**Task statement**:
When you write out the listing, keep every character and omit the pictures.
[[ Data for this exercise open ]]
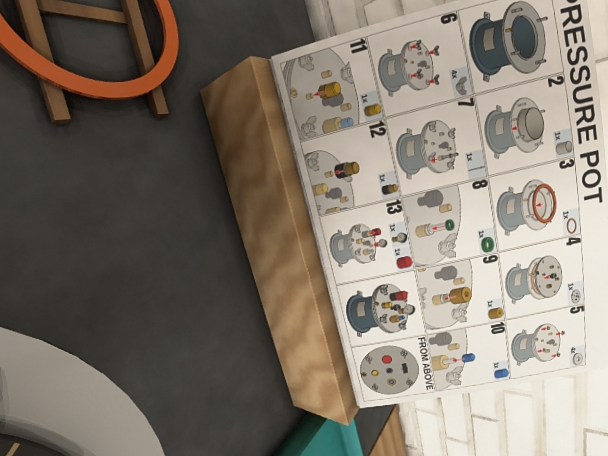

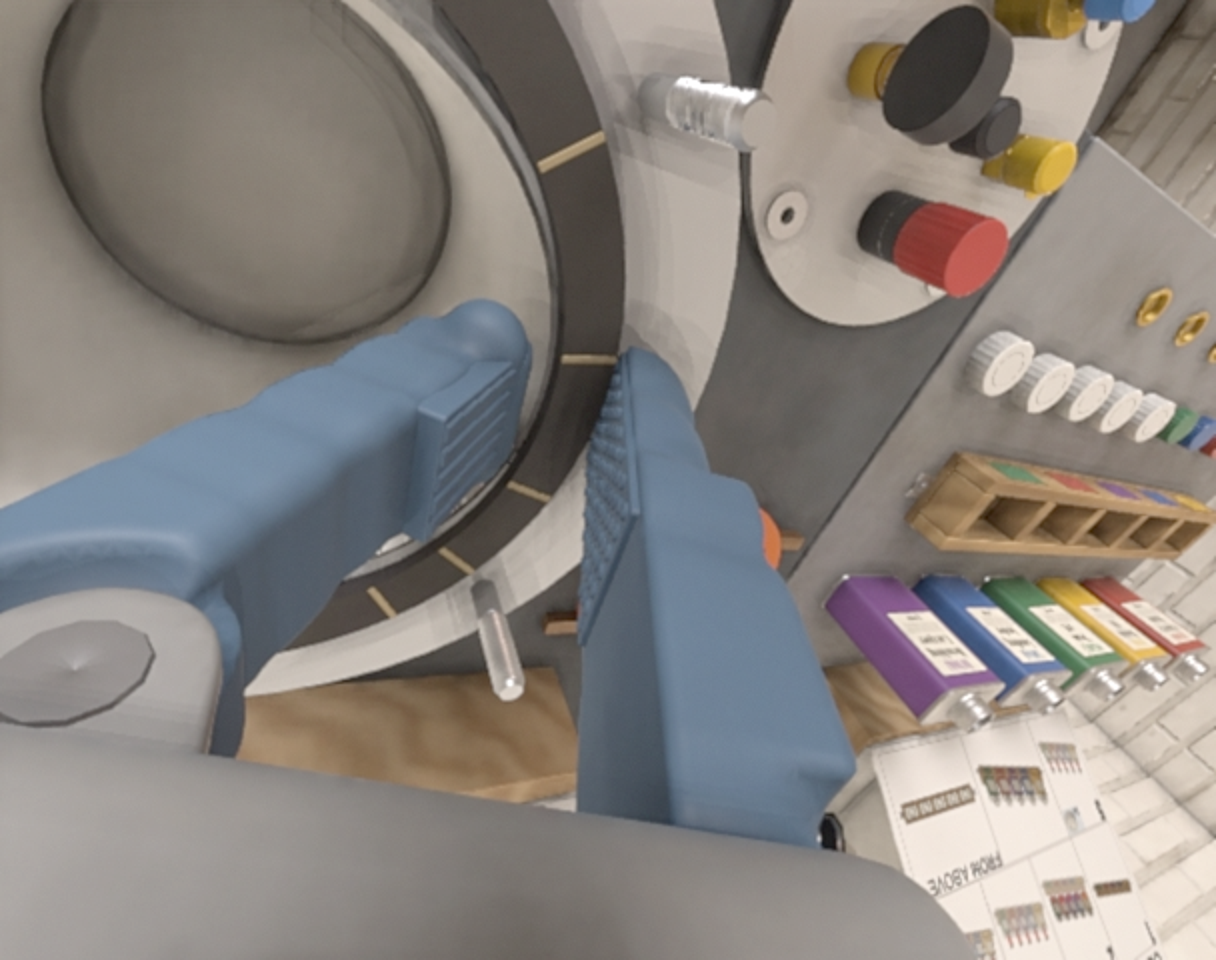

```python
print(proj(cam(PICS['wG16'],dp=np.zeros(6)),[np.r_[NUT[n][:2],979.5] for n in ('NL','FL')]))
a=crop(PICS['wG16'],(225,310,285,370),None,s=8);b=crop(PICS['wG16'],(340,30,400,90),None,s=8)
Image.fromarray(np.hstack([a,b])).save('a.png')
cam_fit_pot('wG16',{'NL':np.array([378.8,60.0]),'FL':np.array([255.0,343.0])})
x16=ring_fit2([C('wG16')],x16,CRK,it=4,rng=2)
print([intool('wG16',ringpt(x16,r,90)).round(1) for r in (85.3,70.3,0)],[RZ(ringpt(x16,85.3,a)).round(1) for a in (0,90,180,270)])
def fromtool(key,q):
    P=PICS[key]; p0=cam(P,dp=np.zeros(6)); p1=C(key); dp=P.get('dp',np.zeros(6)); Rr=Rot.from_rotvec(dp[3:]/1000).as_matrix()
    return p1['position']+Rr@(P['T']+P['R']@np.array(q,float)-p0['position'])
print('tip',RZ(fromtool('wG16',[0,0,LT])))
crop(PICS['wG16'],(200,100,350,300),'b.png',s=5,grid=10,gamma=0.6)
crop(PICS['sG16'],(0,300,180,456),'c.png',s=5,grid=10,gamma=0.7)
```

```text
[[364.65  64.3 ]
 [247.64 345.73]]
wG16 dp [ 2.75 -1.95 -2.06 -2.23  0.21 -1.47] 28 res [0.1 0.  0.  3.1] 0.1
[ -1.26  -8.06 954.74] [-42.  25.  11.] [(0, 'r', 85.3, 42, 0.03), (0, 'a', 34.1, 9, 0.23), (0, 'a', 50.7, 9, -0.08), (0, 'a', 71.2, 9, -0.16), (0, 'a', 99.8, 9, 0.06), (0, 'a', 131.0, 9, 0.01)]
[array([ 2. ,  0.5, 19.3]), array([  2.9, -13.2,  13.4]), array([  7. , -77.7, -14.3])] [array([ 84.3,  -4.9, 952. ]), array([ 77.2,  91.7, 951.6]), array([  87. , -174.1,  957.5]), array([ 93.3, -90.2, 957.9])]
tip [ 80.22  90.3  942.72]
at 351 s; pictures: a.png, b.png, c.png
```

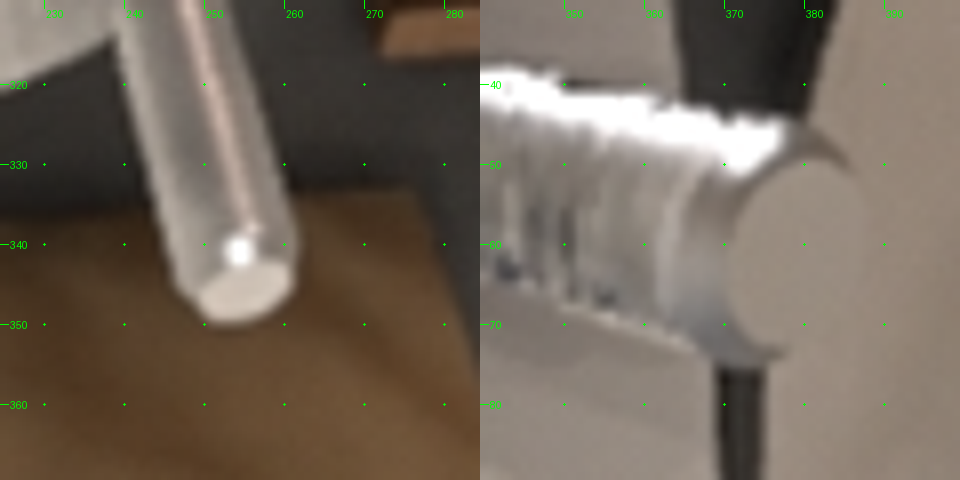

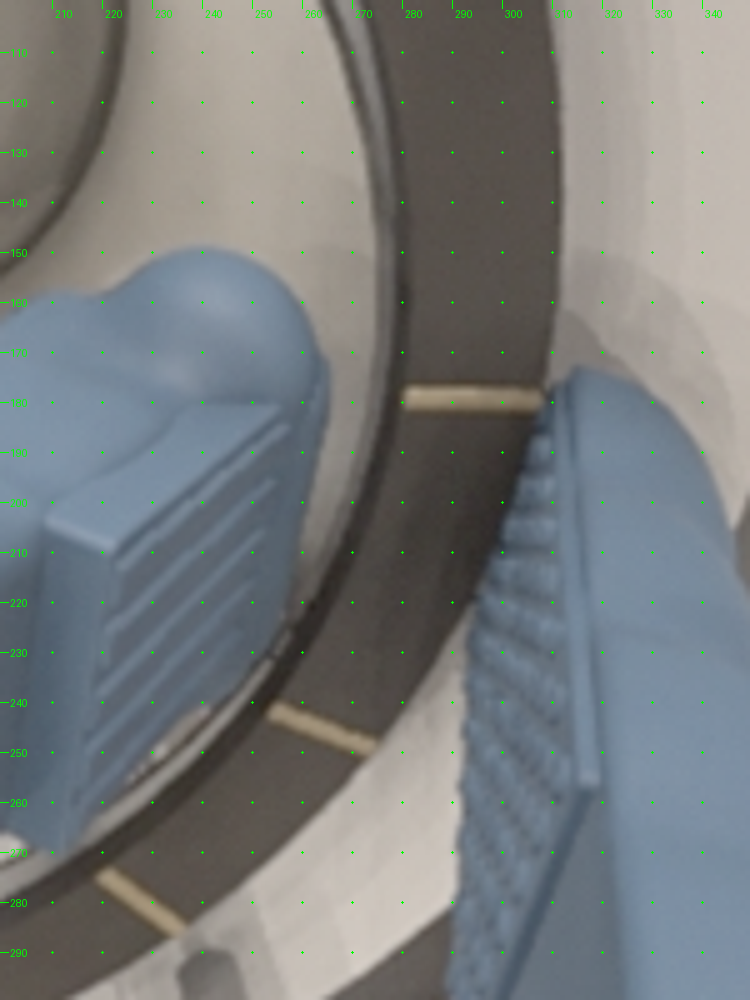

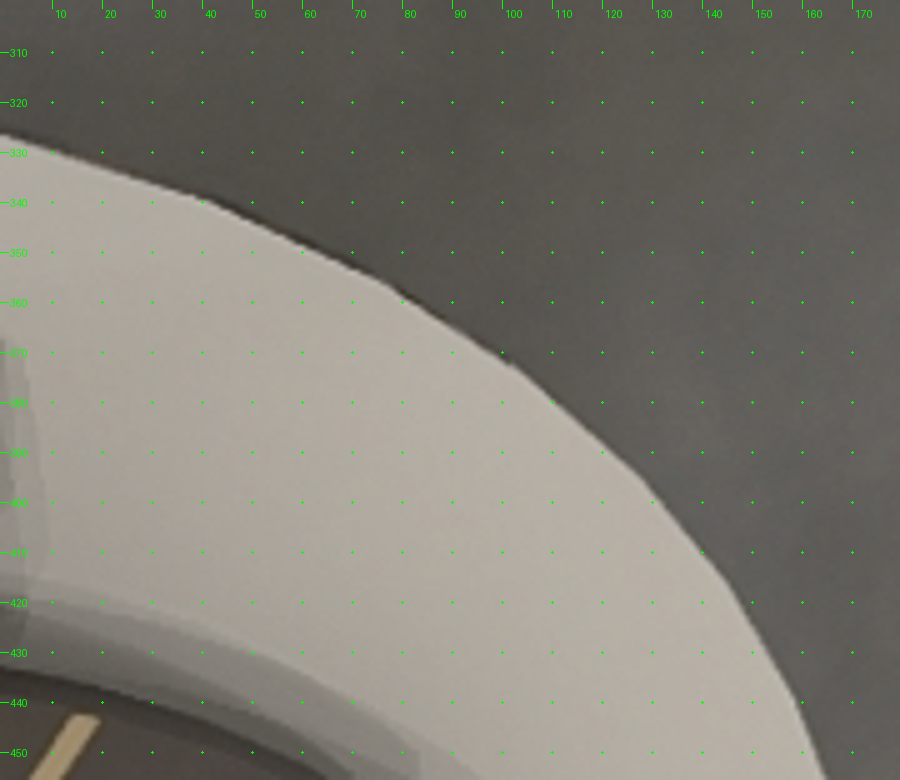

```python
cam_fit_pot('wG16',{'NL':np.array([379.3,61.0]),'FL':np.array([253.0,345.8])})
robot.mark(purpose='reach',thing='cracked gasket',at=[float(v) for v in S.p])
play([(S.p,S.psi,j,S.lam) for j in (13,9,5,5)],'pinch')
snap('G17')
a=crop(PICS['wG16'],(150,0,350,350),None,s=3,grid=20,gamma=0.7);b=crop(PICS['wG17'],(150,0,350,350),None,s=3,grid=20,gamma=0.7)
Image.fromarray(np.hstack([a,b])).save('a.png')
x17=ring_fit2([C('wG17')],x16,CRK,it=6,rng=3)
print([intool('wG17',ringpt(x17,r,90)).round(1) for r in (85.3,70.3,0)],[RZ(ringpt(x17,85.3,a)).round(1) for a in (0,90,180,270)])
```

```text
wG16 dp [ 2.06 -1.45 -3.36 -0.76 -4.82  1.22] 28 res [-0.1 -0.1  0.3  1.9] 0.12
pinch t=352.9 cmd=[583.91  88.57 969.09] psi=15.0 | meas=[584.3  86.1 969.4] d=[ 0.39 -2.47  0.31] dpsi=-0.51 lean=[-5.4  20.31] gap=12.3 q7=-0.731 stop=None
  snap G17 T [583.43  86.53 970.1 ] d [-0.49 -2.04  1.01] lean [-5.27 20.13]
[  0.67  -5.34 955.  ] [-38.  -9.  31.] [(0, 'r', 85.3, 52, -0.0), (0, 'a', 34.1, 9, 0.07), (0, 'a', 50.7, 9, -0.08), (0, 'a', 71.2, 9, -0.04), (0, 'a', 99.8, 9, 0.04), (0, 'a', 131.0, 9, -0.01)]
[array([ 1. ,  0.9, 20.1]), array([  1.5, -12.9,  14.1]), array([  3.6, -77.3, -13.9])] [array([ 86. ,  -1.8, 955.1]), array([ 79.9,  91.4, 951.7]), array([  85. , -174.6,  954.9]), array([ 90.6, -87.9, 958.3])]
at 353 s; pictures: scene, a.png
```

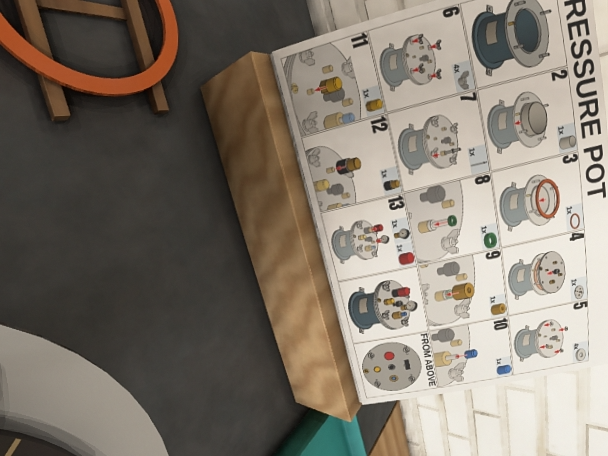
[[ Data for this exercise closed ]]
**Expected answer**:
```python
print(proj(cam(PICS['wG16'],dp=np.zeros(6)),[np.r_[NUT[n][:2],979.5] for n in ('NL','FL')]))
a=crop(PICS['wG16'],(225,310,285,370),None,s=8);b=crop(PICS['wG16'],(340,30,400,90),None,s=8)
Image.fromarray(np.hstack([a,b])).save('a.png')
cam_fit_pot('wG16',{'NL':np.array([378.8,60.0]),'FL':np.array([255.0,343.0])})
x16=ring_fit2([C('wG16')],x16,CRK,it=4,rng=2)
print([intool('wG16',ringpt(x16,r,90)).round(1) for r in (85.3,70.3,0)],[RZ(ringpt(x16,85.3,a)).round(1) for a in (0,90,180,270)])
def fromtool(key,q):
    P=PICS[key]; p0=cam(P,dp=np.zeros(6)); p1=C(key); dp=P.get('dp',np.zeros(6)); Rr=Rot.from_rotvec(dp[3:]/1000).as_matrix()
    return p1['position']+Rr@(P['T']+P['R']@np.array(q,float)-p0['position'])
print('tip',RZ(fromtool('wG16',[0,0,LT])))
crop(PICS['wG16'],(200,100,350,300),'b.png',s=5,grid=10,gamma=0.6)
crop(PICS['sG16'],(0,300,180,456),'c.png',s=5,grid=10,gamma=0.7)
```

```text
[[364.65  64.3 ]
 [247.64 345.73]]
wG16 dp [ 2.75 -1.95 -2.06 -2.23  0.21 -1.47] 28 res [0.1 0.  0.  3.1] 0.1
[ -1.26  -8.06 954.74] [-42.  25.  11.] [(0, 'r', 85.3, 42, 0.03), (0, 'a', 34.1, 9, 0.23), (0, 'a', 50.7, 9, -0.08), (0, 'a', 71.2, 9, -0.16), (0, 'a', 99.8, 9, 0.06), (0, 'a', 131.0, 9, 0.01)]
[array([ 2. ,  0.5, 19.3]), array([  2.9, -13.2,  13.4]), array([  7. , -77.7, -14.3])] [array([ 84.3,  -4.9, 952. ]), array([ 77.2,  91.7, 951.6]), array([  87. , -174.1,  957.5]), array([ 93.3, -90.2, 957.9])]
tip [ 80.22  90.3  942.72]
at 351 s; pictures: a.png, b.png, c.png
```




```python
cam_fit_pot('wG16',{'NL':np.array([379.3,61.0]),'FL':np.array([253.0,345.8])})
robot.mark(purpose='reach',thing='cracked gasket',at=[float(v) for v in S.p])
play([(S.p,S.psi,j,S.lam) for j in (13,9,5,5)],'pinch')
snap('G17')
a=crop(PICS['wG16'],(150,0,350,350),None,s=3,grid=20,gamma=0.7);b=crop(PICS['wG17'],(150,0,350,350),None,s=3,grid=20,gamma=0.7)
Image.fromarray(np.hstack([a,b])).save('a.png')
x17=ring_fit2([C('wG17')],x16,CRK,it=6,rng=3)
print([intool('wG17',ringpt(x17,r,90)).round(1) for r in (85.3,70.3,0)],[RZ(ringpt(x17,85.3,a)).round(1) for a in (0,90,180,270)])
```

```text
wG16 dp [ 2.06 -1.45 -3.36 -0.76 -4.82  1.22] 28 res [-0.1 -0.1  0.3  1.9] 0.12
pinch t=352.9 cmd=[583.91  88.57 969.09] psi=15.0 | meas=[584.3  86.1 969.4] d=[ 0.39 -2.47  0.31] dpsi=-0.51 lean=[-5.4  20.31] gap=12.3 q7=-0.731 stop=None
  snap G17 T [583.43  86.53 970.1 ] d [-0.49 -2.04  1.01] lean [-5.27 20.13]
[  0.67  -5.34 955.  ] [-38.  -9.  31.] [(0, 'r', 85.3, 52, -0.0), (0, 'a', 34.1, 9, 0.07), (0, 'a', 50.7, 9, -0.08), (0, 'a', 71.2, 9, -0.04), (0, 'a', 99.8, 9, 0.04), (0, 'a', 131.0, 9, -0.01)]
[array([ 1. ,  0.9, 20.1]), array([  1.5, -12.9,  14.1]), array([  3.6, -77.3, -13.9])] [array([ 86. ,  -1.8, 955.1]), array([ 79.9,  91.4, 951.7]), array([  85. , -174.6,  954.9]), array([ 90.6, -87.9, 958.3])]
at 353 s; pictures: scene, a.png
```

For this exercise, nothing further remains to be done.